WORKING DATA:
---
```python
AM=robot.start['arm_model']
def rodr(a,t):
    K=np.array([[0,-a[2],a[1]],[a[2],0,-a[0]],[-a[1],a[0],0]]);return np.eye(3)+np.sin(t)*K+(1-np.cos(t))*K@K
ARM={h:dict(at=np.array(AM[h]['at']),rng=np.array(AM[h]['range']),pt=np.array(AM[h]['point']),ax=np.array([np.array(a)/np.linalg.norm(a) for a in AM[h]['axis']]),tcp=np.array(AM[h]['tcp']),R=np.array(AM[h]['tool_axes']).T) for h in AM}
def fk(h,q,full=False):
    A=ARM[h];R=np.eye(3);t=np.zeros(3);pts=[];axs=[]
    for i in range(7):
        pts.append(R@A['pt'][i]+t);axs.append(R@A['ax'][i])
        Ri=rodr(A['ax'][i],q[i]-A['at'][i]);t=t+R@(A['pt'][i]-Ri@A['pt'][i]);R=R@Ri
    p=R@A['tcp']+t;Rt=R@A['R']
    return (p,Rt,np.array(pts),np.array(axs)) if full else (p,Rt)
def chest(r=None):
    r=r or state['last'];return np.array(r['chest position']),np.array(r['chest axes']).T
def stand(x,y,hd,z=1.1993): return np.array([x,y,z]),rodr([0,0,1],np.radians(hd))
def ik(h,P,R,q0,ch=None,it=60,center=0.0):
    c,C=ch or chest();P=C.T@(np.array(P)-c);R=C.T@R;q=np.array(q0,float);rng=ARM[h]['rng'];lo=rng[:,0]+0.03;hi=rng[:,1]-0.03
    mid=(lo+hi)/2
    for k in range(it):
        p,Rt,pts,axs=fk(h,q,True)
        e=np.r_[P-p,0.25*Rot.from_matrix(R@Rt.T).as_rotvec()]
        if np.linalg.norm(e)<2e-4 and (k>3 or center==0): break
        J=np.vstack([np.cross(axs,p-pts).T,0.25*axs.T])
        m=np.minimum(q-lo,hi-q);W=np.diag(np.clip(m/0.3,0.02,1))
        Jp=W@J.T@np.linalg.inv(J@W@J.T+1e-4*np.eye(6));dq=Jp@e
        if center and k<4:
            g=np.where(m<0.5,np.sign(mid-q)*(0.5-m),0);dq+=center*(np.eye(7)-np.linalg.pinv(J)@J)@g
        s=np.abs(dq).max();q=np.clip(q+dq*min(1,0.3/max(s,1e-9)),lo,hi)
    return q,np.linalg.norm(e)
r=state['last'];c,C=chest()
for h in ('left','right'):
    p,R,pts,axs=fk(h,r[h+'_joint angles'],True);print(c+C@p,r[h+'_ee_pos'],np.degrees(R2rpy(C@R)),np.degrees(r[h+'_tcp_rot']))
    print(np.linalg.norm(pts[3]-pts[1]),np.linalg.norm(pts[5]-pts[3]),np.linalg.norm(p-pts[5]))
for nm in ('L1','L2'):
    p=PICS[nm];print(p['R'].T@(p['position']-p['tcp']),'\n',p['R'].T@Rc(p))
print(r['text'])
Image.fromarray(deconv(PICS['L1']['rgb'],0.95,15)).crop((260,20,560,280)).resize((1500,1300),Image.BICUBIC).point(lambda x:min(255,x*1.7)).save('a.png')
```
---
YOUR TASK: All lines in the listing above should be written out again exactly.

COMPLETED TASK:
```python
AM=robot.start['arm_model']
def rodr(a,t):
    K=np.array([[0,-a[2],a[1]],[a[2],0,-a[0]],[-a[1],a[0],0]]);return np.eye(3)+np.sin(t)*K+(1-np.cos(t))*K@K
ARM={h:dict(at=np.array(AM[h]['at']),rng=np.array(AM[h]['range']),pt=np.array(AM[h]['point']),ax=np.array([np.array(a)/np.linalg.norm(a) for a in AM[h]['axis']]),tcp=np.array(AM[h]['tcp']),R=np.array(AM[h]['tool_axes']).T) for h in AM}
def fk(h,q,full=False):
    A=ARM[h];R=np.eye(3);t=np.zeros(3);pts=[];axs=[]
    for i in range(7):
        pts.append(R@A['pt'][i]+t);axs.append(R@A['ax'][i])
        Ri=rodr(A['ax'][i],q[i]-A['at'][i]);t=t+R@(A['pt'][i]-Ri@A['pt'][i]);R=R@Ri
    p=R@A['tcp']+t;Rt=R@A['R']
    return (p,Rt,np.array(pts),np.array(axs)) if full else (p,Rt)
def chest(r=None):
    r=r or state['last'];return np.array(r['chest position']),np.array(r['chest axes']).T
def stand(x,y,hd,z=1.1993): return np.array([x,y,z]),rodr([0,0,1],np.radians(hd))
def ik(h,P,R,q0,ch=None,it=60,center=0.0):
    c,C=ch or chest();P=C.T@(np.array(P)-c);R=C.T@R;q=np.array(q0,float);rng=ARM[h]['rng'];lo=rng[:,0]+0.03;hi=rng[:,1]-0.03
    mid=(lo+hi)/2
    for k in range(it):
        p,Rt,pts,axs=fk(h,q,True)
        e=np.r_[P-p,0.25*Rot.from_matrix(R@Rt.T).as_rotvec()]
        if np.linalg.norm(e)<2e-4 and (k>3 or center==0): break
        J=np.vstack([np.cross(axs,p-pts).T,0.25*axs.T])
        m=np.minimum(q-lo,hi-q);W=np.diag(np.clip(m/0.3,0.02,1))
        Jp=W@J.T@np.linalg.inv(J@W@J.T+1e-4*np.eye(6));dq=Jp@e
        if center and k<4:
            g=np.where(m<0.5,np.sign(mid-q)*(0.5-m),0);dq+=center*(np.eye(7)-np.linalg.pinv(J)@J)@g
        s=np.abs(dq).max();q=np.clip(q+dq*min(1,0.3/max(s,1e-9)),lo,hi)
    return q,np.linalg.norm(e)
r=state['last'];c,C=chest()
for h in ('left','right'):
    p,R,pts,axs=fk(h,r[h+'_joint angles'],True);print(c+C@p,r[h+'_ee_pos'],np.degrees(R2rpy(C@R)),np.degrees(r[h+'_tcp_rot']))
    print(np.linalg.norm(pts[3]-pts[1]),np.linalg.norm(pts[5]-pts[3]),np.linalg.norm(p-pts[5]))
for nm in ('L1','L2'):
    p=PICS[nm];print(p['R'].T@(p['position']-p['tcp']),'\n',p['R'].T@Rc(p))
print(r['text'])
Image.fromarray(deconv(PICS['L1']['rgb'],0.95,15)).crop((260,20,560,280)).resize((1500,1300),Image.BICUBIC).point(lambda x:min(255,x*1.7)).save('a.png')
```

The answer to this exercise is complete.